INFORMED incubator launch
The FDA launched an incubator initially focused on health technology and advanced analytics initially related to cancer. The Information Exchange and Data Transformation incubator, or INFORMED was formed in collaboration with the Department of Health and Human Services IDEA Lab. It will also include projects focused on exploring the utility of open-access platforms and technologies such as blockchain to the secure exchange of health data at scale. It’s an interesting development because although HHS has been keen to collaborate with startups internally and externally, FDA has not historically done these kinds of programs.
Gottlieb highlighted a few projects that are already part of the INFORMED incubator:
- Collaborations with Project Data Sphere, a nonprofit open-access cancer data repository, aimed at developing algorithms for classification of tumor dynamics using medical imaging data.
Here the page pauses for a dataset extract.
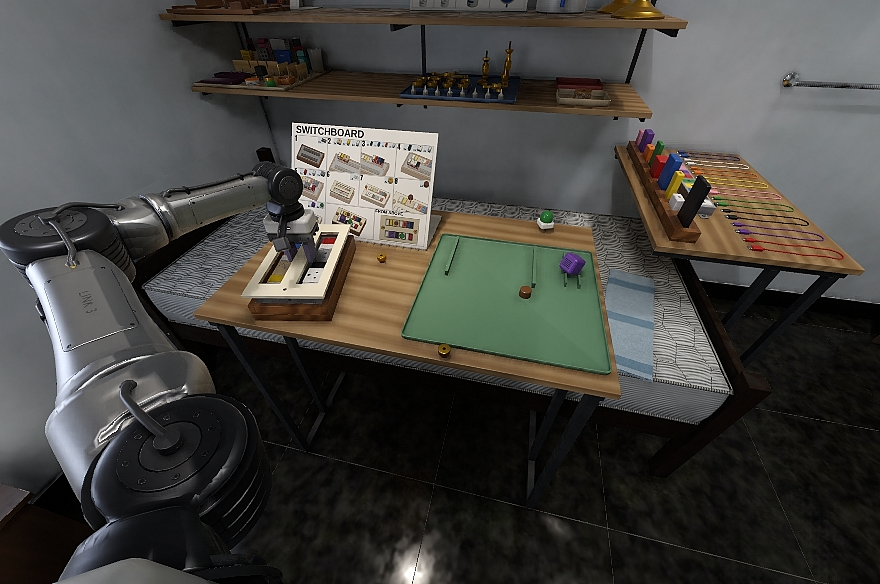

- A joint fellowship program with the National Cancer Institute to design and develop digital biomarkers as drug development tools. This program stems from the need to school radiation oncologists on how they can harness the big data and emerging health technologies, according to the American Society for Radiation Oncology.
- A fellowship program with Harvard’s program in Therapeutic Science on AI and machine learning focused on designing, developing and implementing machine learning and artificial intelligence algorithms for regulatory science applications.
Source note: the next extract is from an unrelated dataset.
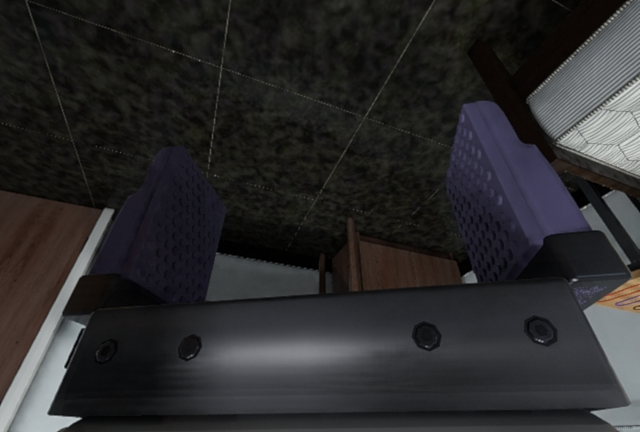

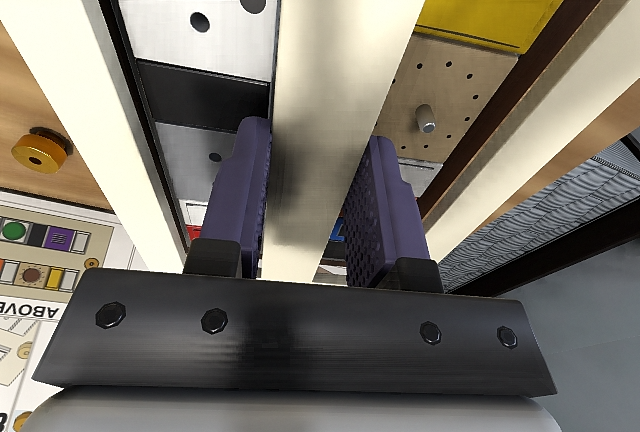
Digitizing pre-market safety report submission
An FDA assessment of its pre-market safety review process found that a big chunk of time, or 16 percent, was being devoted to managing paper-based premarket safety reports, either because they were not in a format that lent itself to being shared electronically or they were sent by fax.
“We found inefficiencies resulting from a disjointed, analog workflow,” Gottlieb said. An internal survey of the FDA’s office of hematology and oncology products revealed that reviewers spend an average of 16 percent of their time managing these paper-based premarket safety reports.
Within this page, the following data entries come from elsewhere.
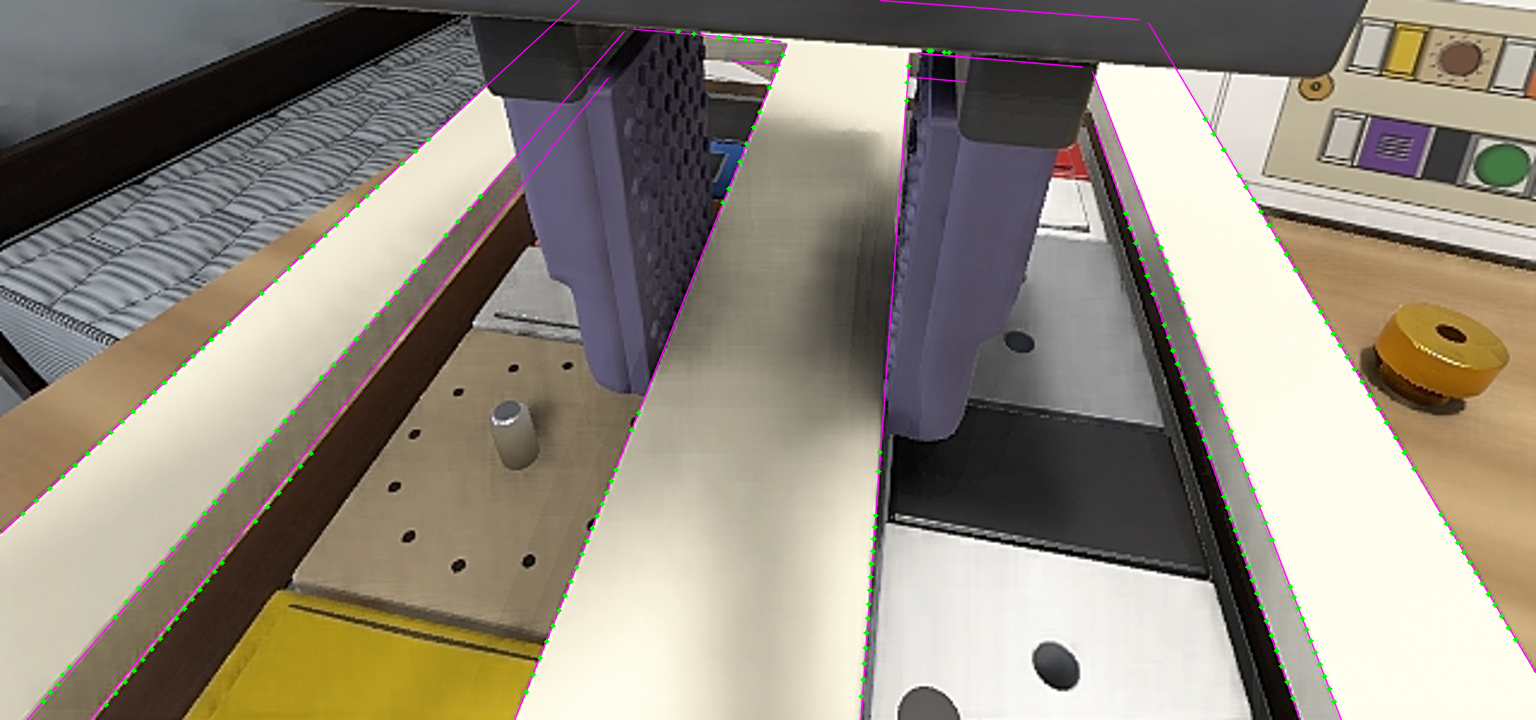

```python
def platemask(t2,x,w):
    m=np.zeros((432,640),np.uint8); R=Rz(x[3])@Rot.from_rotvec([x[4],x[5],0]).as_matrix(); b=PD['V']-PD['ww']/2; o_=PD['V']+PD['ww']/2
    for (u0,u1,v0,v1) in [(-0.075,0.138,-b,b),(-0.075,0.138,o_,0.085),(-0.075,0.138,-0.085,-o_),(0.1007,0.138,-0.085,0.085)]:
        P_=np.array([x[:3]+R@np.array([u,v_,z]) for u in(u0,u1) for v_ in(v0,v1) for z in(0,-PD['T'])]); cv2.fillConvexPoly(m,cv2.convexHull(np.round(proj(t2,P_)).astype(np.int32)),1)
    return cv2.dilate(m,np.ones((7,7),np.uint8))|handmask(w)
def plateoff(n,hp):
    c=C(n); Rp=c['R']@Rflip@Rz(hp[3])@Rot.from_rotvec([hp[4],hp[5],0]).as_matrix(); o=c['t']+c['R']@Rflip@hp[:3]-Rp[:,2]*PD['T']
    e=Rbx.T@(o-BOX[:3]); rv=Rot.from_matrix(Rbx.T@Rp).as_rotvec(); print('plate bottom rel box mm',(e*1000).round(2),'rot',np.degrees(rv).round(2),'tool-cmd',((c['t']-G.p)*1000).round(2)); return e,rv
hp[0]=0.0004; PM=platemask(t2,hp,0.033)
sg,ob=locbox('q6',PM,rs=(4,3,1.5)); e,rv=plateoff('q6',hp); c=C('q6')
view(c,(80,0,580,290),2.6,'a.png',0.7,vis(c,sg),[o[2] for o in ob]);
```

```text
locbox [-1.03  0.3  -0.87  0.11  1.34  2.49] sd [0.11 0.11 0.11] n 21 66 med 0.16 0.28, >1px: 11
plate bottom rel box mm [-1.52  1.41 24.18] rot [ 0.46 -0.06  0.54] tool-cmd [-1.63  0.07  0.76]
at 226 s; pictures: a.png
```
“Medical officers and clinical reviewers must review and track each report individually, reading thousands of narratives to understand the safety profile of investigational new drugs and biologics,” Gottlieb explained.
Digital health and drug development
Gottlieb also indicated a policy framework is coming, once it gets user feedback on how best to regulate that will address how to regulate software that’s designed to be used with prescription drugs, pending public input on the right approach to incorporating software that’s designed to be used with prescription drugs.
He offered a few use cases to make his point. For example, software that can help cancer patients monitor side effects of their treatment with smartphone cameras and facial recognition software to objectively classify pain symptoms and track cognitive performance.
“In some cases, these tools might allow for safety and efficacy claims supported by data collected through software or sensors embedded in smart devices – like increased activity, improved mood, or greater social interactions for patients treated for severe depression,” Gottlieb said.
Pre-Certification program:
Gottlieb also shared a progress report on the Pre-Certification pilot program launched last year. An initial first draft of its working model will be made available along with suggestions on how to expand it. It marks the first, high-level draft of the program.
The goal is to verify the safety, effectiveness, and performance of software as a medical device and reduce the need for unnecessary resubmissions of applications when technology products have initially cleared the clearance process.
“The critical piece we need moving forward is input from developers, patients, providers, and members of the public,” he said
Gottlieb noted that the FDA plans to roll out a first version of the program by the end of 2018 before it is further refined next year.